Fatma dan anak perempuannya Aisha juga merupakan orang yang memiliki peran besar dalam kehidupan Hanum, berkat mereka berdualah kehidupan Hanum berubah secara siginifikan dalam hal kehidupan beragama. Hanum lebih mengetahui bagaimana sejarah Islam, bagaimana hukum Islam, Hanum yang sebelumnya tidak berhijab akhirnya memilih berhijab setelah edukasi yang diberikan oleh Fatma dan juga anaknya Aisha mengenai keutamaan berhijab dan juga dalam film ini ada salah satu scene dimana laki-laki eropa menghormati perempuan yang mengenakan Hijab.
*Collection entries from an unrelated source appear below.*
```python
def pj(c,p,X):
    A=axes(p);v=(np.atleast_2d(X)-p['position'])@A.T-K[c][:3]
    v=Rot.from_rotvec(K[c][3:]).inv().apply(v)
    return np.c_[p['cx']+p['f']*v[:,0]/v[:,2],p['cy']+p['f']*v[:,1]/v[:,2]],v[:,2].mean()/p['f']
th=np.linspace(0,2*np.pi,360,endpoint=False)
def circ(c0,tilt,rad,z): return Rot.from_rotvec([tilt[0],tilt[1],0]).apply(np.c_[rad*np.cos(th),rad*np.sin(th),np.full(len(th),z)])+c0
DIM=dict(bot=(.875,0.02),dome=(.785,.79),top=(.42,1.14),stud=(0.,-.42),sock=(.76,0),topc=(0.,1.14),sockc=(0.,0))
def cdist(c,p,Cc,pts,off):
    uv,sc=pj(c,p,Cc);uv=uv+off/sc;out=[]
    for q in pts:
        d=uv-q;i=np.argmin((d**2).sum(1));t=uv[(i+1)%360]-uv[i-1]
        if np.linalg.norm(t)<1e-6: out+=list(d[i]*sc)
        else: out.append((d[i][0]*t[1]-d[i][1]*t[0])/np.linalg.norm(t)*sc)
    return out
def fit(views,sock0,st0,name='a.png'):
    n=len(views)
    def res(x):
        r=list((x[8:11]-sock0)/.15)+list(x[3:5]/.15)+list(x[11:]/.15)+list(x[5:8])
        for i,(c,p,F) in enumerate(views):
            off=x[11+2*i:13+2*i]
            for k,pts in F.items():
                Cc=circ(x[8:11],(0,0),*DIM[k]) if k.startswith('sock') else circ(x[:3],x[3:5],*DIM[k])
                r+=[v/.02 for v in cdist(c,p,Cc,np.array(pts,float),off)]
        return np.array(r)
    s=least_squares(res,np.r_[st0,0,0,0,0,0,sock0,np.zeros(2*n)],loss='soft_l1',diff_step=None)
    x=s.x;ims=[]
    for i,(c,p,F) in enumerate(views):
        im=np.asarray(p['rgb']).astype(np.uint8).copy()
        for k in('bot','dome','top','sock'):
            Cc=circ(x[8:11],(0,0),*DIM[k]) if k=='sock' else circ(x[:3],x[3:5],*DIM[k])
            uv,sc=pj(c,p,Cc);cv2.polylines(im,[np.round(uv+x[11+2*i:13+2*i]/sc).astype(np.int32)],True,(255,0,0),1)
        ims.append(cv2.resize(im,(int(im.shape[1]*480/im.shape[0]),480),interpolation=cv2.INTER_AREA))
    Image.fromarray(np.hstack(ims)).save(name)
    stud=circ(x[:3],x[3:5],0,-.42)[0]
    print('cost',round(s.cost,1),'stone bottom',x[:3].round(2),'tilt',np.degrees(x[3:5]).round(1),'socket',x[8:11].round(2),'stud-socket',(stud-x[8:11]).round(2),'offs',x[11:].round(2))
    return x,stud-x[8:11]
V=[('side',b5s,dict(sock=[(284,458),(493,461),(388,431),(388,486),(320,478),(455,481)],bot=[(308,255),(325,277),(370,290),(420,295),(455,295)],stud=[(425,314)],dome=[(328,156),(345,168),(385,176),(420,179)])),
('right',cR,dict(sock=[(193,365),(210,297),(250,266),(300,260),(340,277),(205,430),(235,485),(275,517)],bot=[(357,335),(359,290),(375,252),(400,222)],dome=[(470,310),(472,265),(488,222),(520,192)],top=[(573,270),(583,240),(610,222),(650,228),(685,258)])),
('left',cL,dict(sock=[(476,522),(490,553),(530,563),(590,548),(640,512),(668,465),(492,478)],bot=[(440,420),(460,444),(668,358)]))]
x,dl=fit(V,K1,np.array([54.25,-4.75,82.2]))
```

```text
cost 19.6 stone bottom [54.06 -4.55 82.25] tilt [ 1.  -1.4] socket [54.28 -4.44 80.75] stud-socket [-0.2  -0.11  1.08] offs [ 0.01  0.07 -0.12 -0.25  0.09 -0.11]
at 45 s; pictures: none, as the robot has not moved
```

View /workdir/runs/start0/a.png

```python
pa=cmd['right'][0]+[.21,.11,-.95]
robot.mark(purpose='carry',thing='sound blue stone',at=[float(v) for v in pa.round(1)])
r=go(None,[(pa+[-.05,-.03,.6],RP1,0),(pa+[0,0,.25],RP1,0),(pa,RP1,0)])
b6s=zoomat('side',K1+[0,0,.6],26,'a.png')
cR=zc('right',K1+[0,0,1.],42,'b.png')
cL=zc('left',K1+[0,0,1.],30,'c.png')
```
Namun, Hanum juga memberikan bantuan kepada Fatma dengan mengajarkan kepada Fatma dan teman-temannya dalam berbahasa Inggris.

Setelah diamati, seluruh pemeran perempuan dalam film ini digambarkan sebagai sosok yang mandiri dalam bidang ekonomi, bergerak dibidang publik dan memiliki pendidikan yang baik. Seperti Hanum merupakan seorang Reporter di Vienna, Fatma sebagai sosok wanita yang kuat dalam menjalani kehidupan di negara minoritas muslim, Marion sebagai Ilmuwan di Arab World Institue Paris. Karakter muslimah yang memiliki sifat mandiri yang dapat pergi kemana saja, memiliki pendidikan tinggi dan memiliki sifat sabar, tabah dan kuat ditonjolkan dalam film ini.

Dengan demikian, penulis memahami bahwa film ini memiliki “bau-bau” Feminisme didalamnya yang mana di dalam film ini terlihat secara tidak langsung, para pemeran perempuan memiliki kesetaraan dan kebebasan yang sama dengan laki-laki meliputi pendidikan, sosial, politik dan juga di ruang publik, namun dengan tetap mendasarkan pada rasionalitas agama dan dihubungkan dengan realitas kontemporer. Seakan-akan pemeran laki-laki didalam film ini tersubordinasi secara tidak langsung karena peran perempuan yang juga secara tidak langsung mendominasi.

DAFTAR PUSTAKA

Apriani, Fajar. (2010) Berbagai Pandangan Mengenai Gender dan Feminisme. Fakultas Ilmu Sosial dan Ilmu Politik. Universitas Mulawarman.
Hakim, Lukman. (2013) Arus Feminisme Islam dalam Film Religi. Jurnal Komunikasi Islam, Vol. 3. No. 2. Prodi Komunikasi dan Penyiaran Islam, Fakultas Dakwah dan Komunikasi, UIN Sunan Ampel Surabaya.
Hamdi, Saipul. (2017) Pesantren dan Gerakan Feminisme di Indonesia, IAIN Samarinda Press, Samarinda, Cetakan I.
Junaidi, Heri & Hadi, Abdul. Gender dan Feminisme dalam Islam. UIN Syarif Hidayatullah Jakarta.
Kholil, Muhammad. Feminisme dan Tinjauan Kritis terhadap Konsep Gender dalam Studi Islam. UIM Pamekasan.
Lisa, Nur. (2017) Kedudukan Perempuan dalam Kumpulan Cerpen SAIA Karya Djenar Maesa Ayu (Feminisme Marxis). Skripsi. Jurusan Bahasa dan Sastra Indonesia, Fakultas Bahasa dan Sastra, Universitas Negeri Makassar.
Mahmada, N.D. (2002), ‘Hijabisasi perempuan dalam ruang publik’ in Wajah Liberal Islam di Indonesia,eds L. Assyaukanie, JIL, Jakarta, pp.
Maulana, Abdullah Muslich Rizal. (2013) Feminisme sebagau Diskursus Pandangan Hidup. Jurnal Kalimah, Vol. II, No. 2. Jurusan Ilmu Akidah, Fakultas Ushuluddin, Institut Studi Islam Darussalam.
Nuryati. (2015) Feminisme dalam Kepemimpinan. Jurnal Istinbath, No. 16. UIN Raden Fatah Palembang.
Sofranita, Beauty Dewi & Wahyuningsih, Fahmi. ( 2015) Pemikiran dan Tindakan Tokoh Helen Dalam FEUCHTGEBIETE Karya Charlotte Roche. Jurnal Identitaet, Vol. IV, No. 2. Program Studi Sastra Jerman, Fakultas Bahasa Dan seni, Universitas Negeri Surabaya.
Zulfikri. Menelisik Sejarah Pendekatan Feminisme dalam Islam. STIT Diniyyah Puteri Rahmah El-Yunusiyyah.